As noted earlier, fluctuations in world-wide sea levels during the course of the later Pleistocene period can now be reconstructed with a remarkable degree of accuracy. The evidence comes from two major sources (Fig. 2.17): from the oxygen-isotope records in deep-sea cores, which can be used to provide an estimate of the total volume of sea water in the world's oceans (Shackleton 1977, 1987); and from the more direct evidence of varying sea-level positions preserved in the form of coral terraces and other forms of raised beach deposits in various areas of the world (Aharon & Chappell 1986; Chappell & Shackleton 1986). Estimates of sea levels from oxygen-isotope records need to be handled with caution, since some specific allowance must be made as to the particular component in
these changing isotope ratios which is attributable directly to temperature changes, rather than to the removal of isotopically light sea water from the oceans to form the continental ice sheets (Shackleton 1987). In principle the direct records of coral reefs and terraces are simpler to interpret, although in these cases some allowance must be made for the effects of local tectonic displacements in the recorded altitudes of the individual terraces. The most detailed and extensively studied traces of coral terraces are those preserved in the Huon Peninsula of New Guinea, from which large numbers of precise and internally consistent radiocarbon and uranmm-series dates have been obtained (Aharon 1983; Aharon & Chappell 1986; Chappell & Shackleton 1986). Similar terrace sequences are documented from Barbados, Timor and the New Hebrides, all of which have yielded patterns comparable with those documented from the New Guinea terraces (Aharon & Chappell 1986).
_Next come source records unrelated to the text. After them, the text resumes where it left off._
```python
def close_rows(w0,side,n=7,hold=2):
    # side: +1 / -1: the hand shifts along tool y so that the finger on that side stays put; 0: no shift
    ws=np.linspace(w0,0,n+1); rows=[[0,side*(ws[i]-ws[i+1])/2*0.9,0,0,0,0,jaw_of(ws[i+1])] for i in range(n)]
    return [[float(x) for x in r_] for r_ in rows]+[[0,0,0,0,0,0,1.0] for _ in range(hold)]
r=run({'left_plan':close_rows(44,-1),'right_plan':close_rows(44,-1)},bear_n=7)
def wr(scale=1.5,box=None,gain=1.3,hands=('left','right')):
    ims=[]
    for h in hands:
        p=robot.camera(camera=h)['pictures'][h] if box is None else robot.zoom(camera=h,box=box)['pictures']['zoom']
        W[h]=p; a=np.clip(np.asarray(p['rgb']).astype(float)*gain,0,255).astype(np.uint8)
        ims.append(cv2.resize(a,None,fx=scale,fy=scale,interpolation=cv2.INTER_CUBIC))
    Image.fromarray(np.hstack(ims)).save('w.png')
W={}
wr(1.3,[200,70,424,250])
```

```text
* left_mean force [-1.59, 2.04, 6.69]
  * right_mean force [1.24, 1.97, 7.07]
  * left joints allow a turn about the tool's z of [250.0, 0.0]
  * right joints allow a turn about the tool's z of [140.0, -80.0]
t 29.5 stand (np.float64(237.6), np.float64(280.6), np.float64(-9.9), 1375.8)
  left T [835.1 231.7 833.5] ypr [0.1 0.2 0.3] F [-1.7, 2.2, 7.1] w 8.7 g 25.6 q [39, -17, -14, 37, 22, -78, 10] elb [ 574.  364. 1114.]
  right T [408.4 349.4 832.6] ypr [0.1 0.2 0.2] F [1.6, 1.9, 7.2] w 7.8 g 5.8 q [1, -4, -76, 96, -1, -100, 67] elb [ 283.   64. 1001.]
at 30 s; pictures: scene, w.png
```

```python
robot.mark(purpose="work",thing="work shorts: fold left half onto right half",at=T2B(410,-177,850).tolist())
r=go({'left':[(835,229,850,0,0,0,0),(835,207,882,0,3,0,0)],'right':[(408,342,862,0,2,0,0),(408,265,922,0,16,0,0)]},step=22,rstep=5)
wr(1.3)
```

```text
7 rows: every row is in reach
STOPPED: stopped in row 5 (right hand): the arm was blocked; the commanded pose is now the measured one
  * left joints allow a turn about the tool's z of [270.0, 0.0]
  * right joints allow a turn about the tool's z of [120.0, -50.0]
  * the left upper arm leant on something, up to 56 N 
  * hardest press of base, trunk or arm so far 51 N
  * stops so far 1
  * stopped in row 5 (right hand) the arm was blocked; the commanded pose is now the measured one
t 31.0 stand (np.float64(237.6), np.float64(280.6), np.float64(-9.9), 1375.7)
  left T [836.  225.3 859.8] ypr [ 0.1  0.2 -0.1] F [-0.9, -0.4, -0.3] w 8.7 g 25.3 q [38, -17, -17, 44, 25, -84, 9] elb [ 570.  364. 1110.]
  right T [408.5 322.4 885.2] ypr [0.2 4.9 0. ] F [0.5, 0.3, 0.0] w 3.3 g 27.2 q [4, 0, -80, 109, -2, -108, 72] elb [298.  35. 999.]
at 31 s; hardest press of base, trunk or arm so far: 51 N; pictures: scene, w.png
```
The general picture of these 'eustatic' sea-level fluctuations which emerges for the later stages of the Pleistocene period is summarized in Fig. 2.17. The period of maximum sea level can now be shown to have coincided closely with the period of oxygen-isotope stage 5e (i.e. the peak of the last interglacial), and to have reached a level around 6-10 metres higher than that of the present day. There is clear evidence for this in many parts of the world not only in the coral terraces preserved in New Guinea and elsewhere but also in the form of beach deposits located at altitudes of ca 6-10 metres in many parts of the world (for example in northern France, southern Britain and the Mediterranean) (Bowen 1978, 1990). Following this period of interglacial high sea level, there was a series of complex fluctuations during the earlier stages of the last glacial period. During the initial cold stages of isotope stages 5d and 5b it seems that world-wide sea level fell to around 50-60 metres below present levels (Shackleton 1987). During the much warmer intersta-dial episodes of stages 5c and 5a, by contrast, sea levels rose sharply to levels only perhaps 10-20 metres below those of the present day.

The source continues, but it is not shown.